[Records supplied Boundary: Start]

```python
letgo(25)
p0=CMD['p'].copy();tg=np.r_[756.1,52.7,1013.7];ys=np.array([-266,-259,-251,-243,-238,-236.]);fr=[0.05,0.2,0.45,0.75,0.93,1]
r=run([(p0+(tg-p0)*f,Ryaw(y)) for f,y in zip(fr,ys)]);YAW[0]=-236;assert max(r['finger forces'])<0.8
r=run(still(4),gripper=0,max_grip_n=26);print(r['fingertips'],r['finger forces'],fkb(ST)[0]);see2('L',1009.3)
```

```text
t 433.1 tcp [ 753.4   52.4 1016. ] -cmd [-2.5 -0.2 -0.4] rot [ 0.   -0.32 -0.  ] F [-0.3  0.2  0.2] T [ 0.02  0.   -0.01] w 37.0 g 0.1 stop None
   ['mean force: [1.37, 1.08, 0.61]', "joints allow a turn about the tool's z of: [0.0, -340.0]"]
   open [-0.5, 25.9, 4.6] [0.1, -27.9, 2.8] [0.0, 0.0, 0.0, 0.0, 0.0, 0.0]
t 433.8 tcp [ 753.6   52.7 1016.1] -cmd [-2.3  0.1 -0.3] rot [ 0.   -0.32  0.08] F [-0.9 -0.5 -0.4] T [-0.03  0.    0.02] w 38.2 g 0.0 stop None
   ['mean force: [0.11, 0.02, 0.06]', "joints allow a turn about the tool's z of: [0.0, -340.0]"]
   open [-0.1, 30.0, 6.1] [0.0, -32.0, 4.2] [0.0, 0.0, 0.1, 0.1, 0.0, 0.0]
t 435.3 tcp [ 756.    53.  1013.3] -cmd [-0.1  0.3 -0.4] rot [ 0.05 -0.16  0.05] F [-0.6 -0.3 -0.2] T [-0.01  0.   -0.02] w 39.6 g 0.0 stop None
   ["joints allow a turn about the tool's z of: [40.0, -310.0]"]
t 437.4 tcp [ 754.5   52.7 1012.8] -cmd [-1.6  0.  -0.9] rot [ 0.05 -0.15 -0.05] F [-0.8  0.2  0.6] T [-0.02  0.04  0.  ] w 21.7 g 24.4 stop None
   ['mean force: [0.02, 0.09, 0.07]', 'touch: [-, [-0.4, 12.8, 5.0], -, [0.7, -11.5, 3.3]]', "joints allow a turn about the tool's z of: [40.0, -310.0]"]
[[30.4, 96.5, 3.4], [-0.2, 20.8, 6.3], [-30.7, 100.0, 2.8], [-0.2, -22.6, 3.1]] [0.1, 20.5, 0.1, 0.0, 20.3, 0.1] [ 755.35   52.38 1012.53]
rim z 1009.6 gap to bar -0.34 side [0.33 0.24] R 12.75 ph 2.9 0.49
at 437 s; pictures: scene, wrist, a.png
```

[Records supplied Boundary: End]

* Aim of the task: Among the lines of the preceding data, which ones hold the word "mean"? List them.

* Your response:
   ['mean force: [1.37, 1.08, 0.61]', "joints allow a turn about the tool's z of: [0.0, -340.0]"]
   ['mean force: [0.11, 0.02, 0.06]', "joints allow a turn about the tool's z of: [0.0, -340.0]"]
   ['mean force: [0.02, 0.09, 0.07]', 'touch: [-, [-0.4, 12.8, 5.0], -, [0.7, -11.5, 3.3]]', "joints allow a turn about the tool's z of: [40.0, -310.0]"]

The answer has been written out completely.